Terrebonne Parish School
In the wake of Hurricane Katrina, Terrebonne Parish School District used a stroke of good luck and 17" NEC LCDs to help prevent disaster to its student and employee records.
- Facility: Terrebonne Parish School District
- Location: Houma, Louisiana
- Challenge: Increasing efficiency for its paper-to-digital data project
- Solution: 17" NEC MultiSync LCD1715
- Date: May 2006
Technology is an important tool for the long-term success of educational environments as it increases students’ motivation and achievement, advanced skills and problem-solving opportunities, while preparing them for future job-related skills. The administrators at Terrebonne Parish School District in, Houma, Louisiana, (about 60 miles outside of New Orleans) recognized this need after enduring catastrophe during Hurricane Katrina.
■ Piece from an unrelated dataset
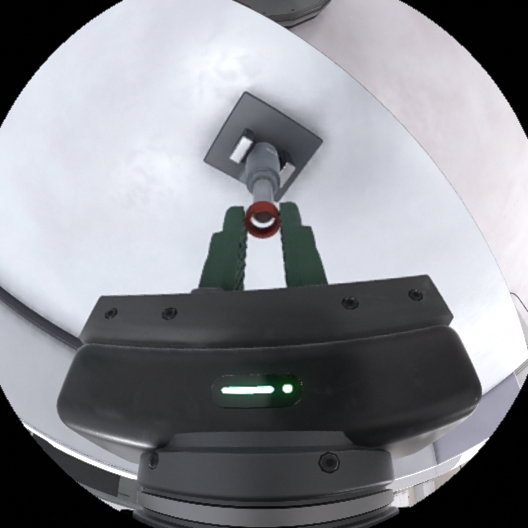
The Terrebonne Parish School District consists of 43 public schools from elementary to high school and like many school districts, it lacks full educational resources for all students. In addition, the school district experienced a 100-person layoff a few years back, which resulted in a more prudent approach from its administration with regards to expenses.
Louisiana law requires student and employee records to be kept on file for their future reference, and Terrebonne Parish has kept its records since the start of its school system more than 100 years ago, including handwritten journals. These records are important for many residents as they are the only proof of their high school graduation. With the damage caused by Hurricane Katrina, school administrators quickly recognized the need and urgency for preserving its critical documents in a digital database to ensure their long-term security.
The school district was working with CRT monitors at the time, and the administration recognized that these outdated monitors were not responding quickly enough and occupying too much space in their offices. This led to the realization that LCDs were necessary for the district’s success with this project.
In order to transform their old paper files into digital files, Terrebonne Parish began facing the challenge with the purchase of six LCD monitors. Once the administrators were able to compare the quality of the new LCDs to their old CRT monitors, they quickly realized the urgency for more LCDs to help complete the project. However, the school district did not have the resources to fund such an investment.
A little good fortune came its way, though, when Terrebonne Parish entered the LCD Makeover Contest held by NEC Display Solutions (NEC-DS), in which they could win 25 17" NEC MultiSync LCD1715 displays. The contest, which was open to all K-12 schools, asked why the school could use LCD monitors. In early 2006, Christopher Babin, the school district’s network administrator, learned of the contest from CDW-G and submitted the online application with a brief, heartfelt overview of why he felt his school deserved to win. As an employee in the IT department, Babin fully understood the need for new LCD monitors. “At that time, (everyone at the school district) was very uncertain about the economic impact of the storms on the area and the school district,“ he said. “While everyone was trying to be optimistic, things were very blue around here.” A few months later, Terrebonne was notified of their winning the contest and received the new displays a couple weeks later.
The monitors are currently being used by faculty and part-time Cooperative Office Education (COE) students in the district’s central office. “They have been key in capturing existing old records from old filing systems, journals and microfiche, and cataloging them in our new document imaging system,” said Babin.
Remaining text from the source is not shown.